— Айзек?
ГЛАВА 40
Какого черта я делаю?
Дверь за мной с грохотом закрывается, заглушая музыку внутри. Через несколько секунд я исчезаю в темноте, зажав сигарету между губами и вдыхая никотиновый дым так, словно это первый вдох за последние несколько дней.
— Черт… — бормочу я на выдохе. — Я почти сделал это.
Пристально глядя на выход, я жду, когда появится эта грива диких кудрей. В любую минуту она набросится на меня. Задаст тысячу вопросов, требующих ответов. Она будет изматывать меня, пока я не расскажу ей все, в чем не хочу признаваться.
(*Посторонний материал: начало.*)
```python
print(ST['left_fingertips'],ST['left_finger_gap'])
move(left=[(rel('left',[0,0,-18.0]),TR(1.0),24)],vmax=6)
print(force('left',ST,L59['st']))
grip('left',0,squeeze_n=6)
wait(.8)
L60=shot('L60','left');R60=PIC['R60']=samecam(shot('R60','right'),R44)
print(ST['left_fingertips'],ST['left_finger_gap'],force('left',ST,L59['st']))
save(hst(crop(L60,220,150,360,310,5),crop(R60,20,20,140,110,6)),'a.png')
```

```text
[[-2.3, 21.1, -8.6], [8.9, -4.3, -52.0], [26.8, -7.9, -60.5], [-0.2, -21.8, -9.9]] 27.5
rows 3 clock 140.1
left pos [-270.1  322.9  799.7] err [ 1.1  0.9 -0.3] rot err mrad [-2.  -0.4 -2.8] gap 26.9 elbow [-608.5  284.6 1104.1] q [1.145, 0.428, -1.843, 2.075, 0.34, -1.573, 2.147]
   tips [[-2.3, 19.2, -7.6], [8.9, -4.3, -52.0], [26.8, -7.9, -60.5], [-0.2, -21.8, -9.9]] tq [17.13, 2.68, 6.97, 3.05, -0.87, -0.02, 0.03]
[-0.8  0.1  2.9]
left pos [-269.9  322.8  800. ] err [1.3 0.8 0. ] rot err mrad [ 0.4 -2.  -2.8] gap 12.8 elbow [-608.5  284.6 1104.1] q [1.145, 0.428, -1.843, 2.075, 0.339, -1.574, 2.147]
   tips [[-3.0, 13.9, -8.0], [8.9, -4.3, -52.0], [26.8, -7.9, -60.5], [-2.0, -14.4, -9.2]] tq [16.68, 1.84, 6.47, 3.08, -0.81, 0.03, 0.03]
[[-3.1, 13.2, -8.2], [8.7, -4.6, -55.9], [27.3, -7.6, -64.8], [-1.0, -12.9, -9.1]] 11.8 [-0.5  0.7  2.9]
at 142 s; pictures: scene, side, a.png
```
Эту работу должен делать кто-то другой.
Это не должен быть я.
Это должен быть я.
Давление нарастает в моей груди, пока не становится трудно дышать. Причины, по которым я пришел, не включают в себя разговор с ней. Я мог бы легко держаться от нее на расстоянии вытянутой руки, и она никогда бы не узнала. Но наблюдать за тем, как она танцует — источая эту опьяняющую сексуальность, владея своим телом, — меня заводит. Настолько, что в минуту слабости я выложил шесть сотен за отдельную комнату и час ее времени.
А потом реальность навалилась на меня, и я исчез.
Я бы предпочел не анализировать это.
К тому времени, как моя сигарета превращается в обгоревший окурок, она так и не появляется.
У меня дрожат руки, как будто я целый год обходился без дозы.
Да. Я в полной заднице.
Каждый раз, когда она оказывалась рядом, я терял дар речи, так что главный вопрос заключается в том, способен ли я вообще говорить с ней так, как она ожидает. Мне нужна стена, чтобы вести интимную беседу с другим человеком?
Возможно.
Мысль о том, чтобы открыться без этого барьера между нами, вызывает у меня тошноту. Тогда это ничем хорошим не закончилось, так почему же сейчас должно быть иначе, когда я даже не уверен, что способен на такую связь?
Таннер считает, что прошедший год повлиял на мою психику, заставил меня немного свихнуться. Но это побочный эффект того, что я отрезал себя от общества и последовал за психопатом в глубины преступного мира.
Под землей есть лабиринт, где монстры процветают прямо под носом у общества. А на охоту вы идете туда, где живет ваша добыча. И становитесь похожим на нее. Возможно, если бы я был более сильным человеком, более привычным к свету, я мог бы одевать этот камуфляж на время, а на следующий день сбрасывать его. Но я был рожден во тьме, и когда она увидела, что я возвращаюсь домой, то раскрыла свои объятия и с радостью приняла меня обратно.
Мне стало еще труднее вспомнить, как существовать среди обычных людей. У меня никогда не получалось, а теперь я даже не знаю, с чего начать. Как завязать обычный разговор.
Что я должен сделать, подойти и представиться?
Возможно, она думает, что я — то, что ей нужно, но не уверен, что ей понравится то, что она обнаружит.
Я достаю из пачки еще одну сигарету, погружаясь в пучину сожалений и ненависти к себе, когда что-то вибрирует у меня на бедре. Раздражение. Мой чертов телефон.
Мне не нужно гадать, кто звонит — этот номер есть только у одного человека.
Достав телефон из переднего кармана, я подношу его к уху, не отрывая взгляда от облупившейся черной краски задней двери.
— Что?
— Перестань рычать. Ты бы скучал по мне, если бы я не звонил.
Мои плечи расслабляются.
— Я сказал одно слово. Как это может быть рычанием?
— Все дело в тоне, Портер. Ты говоришь, как рассерженный подросток.
Я бросаю окурок на землю и давлю его каблуком.
— Отвали, я работаю, — бодро произносит мой голос.
— Преследование бывшей модели сложно назвать работой.
— Я ее не преследую.
— Скажи это запретительному ордеру, которым она тебя прихлопнет, если ты не объяснишься с ней в ближайшее время.
— Я выше этого. — Я не говорю ему, что чуть не сделал это сегодня. Как рушится моя решимость каждый раз, когда я оказываюсь рядом с ней. — Она не знает, что я здесь.
Да, я полон дерьма.
— Дай мне поговорить с ней. Или сам расскажи ей правду. Эта женщина не отпускает меня с крючка, потому что я не могу дать ей ответы, когда она чертовски хорошо понимает, что что-то происходит. Она не идиотка.
— Конечно, она не идиотка, — огрызаюсь я. Моя жизнь была бы намного проще, если бы она была ей. Но тогда она не была бы Эверли, и я был бы к ней равнодушен. — Мне не нужно, чтобы ты с ней говорил.